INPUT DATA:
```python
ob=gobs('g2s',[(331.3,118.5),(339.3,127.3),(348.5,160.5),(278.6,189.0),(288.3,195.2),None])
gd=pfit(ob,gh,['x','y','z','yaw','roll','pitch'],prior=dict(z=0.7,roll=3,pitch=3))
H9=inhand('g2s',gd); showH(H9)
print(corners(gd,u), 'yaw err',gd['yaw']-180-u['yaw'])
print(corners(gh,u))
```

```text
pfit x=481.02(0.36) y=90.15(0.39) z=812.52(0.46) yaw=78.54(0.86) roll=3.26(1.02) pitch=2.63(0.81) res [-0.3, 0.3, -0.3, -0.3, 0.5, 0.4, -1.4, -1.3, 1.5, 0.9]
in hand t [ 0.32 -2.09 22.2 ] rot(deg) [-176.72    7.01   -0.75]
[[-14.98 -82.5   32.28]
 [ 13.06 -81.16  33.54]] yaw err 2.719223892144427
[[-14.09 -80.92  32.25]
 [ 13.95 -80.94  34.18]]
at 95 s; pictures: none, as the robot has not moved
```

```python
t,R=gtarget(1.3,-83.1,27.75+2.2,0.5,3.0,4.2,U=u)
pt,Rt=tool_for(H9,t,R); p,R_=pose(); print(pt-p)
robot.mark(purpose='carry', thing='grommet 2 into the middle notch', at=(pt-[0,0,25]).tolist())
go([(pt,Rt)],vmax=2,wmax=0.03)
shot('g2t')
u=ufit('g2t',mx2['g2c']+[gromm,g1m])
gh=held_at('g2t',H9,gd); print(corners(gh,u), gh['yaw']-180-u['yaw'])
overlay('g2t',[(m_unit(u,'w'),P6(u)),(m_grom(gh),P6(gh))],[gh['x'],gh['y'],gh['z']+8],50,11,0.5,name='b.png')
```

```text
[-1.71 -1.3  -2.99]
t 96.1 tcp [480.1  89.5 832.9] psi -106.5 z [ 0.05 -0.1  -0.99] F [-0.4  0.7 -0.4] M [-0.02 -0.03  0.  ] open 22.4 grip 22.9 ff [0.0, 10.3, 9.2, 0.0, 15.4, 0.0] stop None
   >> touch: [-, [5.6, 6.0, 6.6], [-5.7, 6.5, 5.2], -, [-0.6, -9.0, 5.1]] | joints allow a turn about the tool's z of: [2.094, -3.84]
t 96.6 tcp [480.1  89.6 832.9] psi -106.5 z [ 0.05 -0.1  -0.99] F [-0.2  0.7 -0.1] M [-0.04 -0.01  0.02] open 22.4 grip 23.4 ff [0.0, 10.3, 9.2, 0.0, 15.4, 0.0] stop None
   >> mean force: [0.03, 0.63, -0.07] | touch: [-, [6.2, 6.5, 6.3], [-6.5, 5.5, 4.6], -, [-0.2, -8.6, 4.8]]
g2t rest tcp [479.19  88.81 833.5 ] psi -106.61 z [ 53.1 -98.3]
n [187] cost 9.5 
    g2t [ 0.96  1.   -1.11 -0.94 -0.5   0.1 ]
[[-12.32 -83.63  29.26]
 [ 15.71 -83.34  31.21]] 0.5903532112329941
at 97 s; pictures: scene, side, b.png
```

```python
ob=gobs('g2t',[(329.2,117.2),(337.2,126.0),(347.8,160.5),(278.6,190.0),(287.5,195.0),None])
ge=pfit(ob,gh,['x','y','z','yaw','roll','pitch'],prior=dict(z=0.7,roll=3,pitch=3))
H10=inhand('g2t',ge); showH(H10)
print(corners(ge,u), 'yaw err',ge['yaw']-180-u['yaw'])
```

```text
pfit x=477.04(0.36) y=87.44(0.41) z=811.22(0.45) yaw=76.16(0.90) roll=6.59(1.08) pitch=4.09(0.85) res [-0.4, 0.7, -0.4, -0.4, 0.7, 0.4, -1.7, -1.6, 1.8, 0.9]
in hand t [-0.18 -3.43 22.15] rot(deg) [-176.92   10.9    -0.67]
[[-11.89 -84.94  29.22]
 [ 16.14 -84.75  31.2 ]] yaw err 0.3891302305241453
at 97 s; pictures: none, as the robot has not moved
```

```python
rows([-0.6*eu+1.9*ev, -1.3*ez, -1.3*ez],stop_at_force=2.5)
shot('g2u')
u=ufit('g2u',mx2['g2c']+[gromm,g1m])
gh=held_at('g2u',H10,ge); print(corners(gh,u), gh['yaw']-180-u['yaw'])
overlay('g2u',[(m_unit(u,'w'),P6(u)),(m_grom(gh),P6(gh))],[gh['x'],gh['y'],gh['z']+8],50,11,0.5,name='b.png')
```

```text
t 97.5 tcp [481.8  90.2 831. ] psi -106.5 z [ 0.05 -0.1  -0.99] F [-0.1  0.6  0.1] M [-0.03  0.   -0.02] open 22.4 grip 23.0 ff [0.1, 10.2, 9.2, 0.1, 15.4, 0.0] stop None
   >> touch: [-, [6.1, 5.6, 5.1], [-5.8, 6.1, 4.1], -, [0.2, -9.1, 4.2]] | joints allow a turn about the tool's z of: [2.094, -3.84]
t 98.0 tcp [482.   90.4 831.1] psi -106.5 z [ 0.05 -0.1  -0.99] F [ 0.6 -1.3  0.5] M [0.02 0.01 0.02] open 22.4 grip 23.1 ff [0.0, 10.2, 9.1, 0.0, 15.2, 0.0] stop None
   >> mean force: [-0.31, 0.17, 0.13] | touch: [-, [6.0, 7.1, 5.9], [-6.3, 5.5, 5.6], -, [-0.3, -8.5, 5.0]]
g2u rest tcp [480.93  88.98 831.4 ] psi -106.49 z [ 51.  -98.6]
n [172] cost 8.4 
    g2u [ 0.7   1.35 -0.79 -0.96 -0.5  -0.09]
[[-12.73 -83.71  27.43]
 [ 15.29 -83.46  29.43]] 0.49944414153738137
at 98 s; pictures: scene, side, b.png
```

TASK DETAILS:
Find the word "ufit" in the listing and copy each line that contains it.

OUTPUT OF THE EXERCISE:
u=ufit('g2t',mx2['g2c']+[gromm,g1m])
u=ufit('g2u',mx2['g2c']+[gromm,g1m])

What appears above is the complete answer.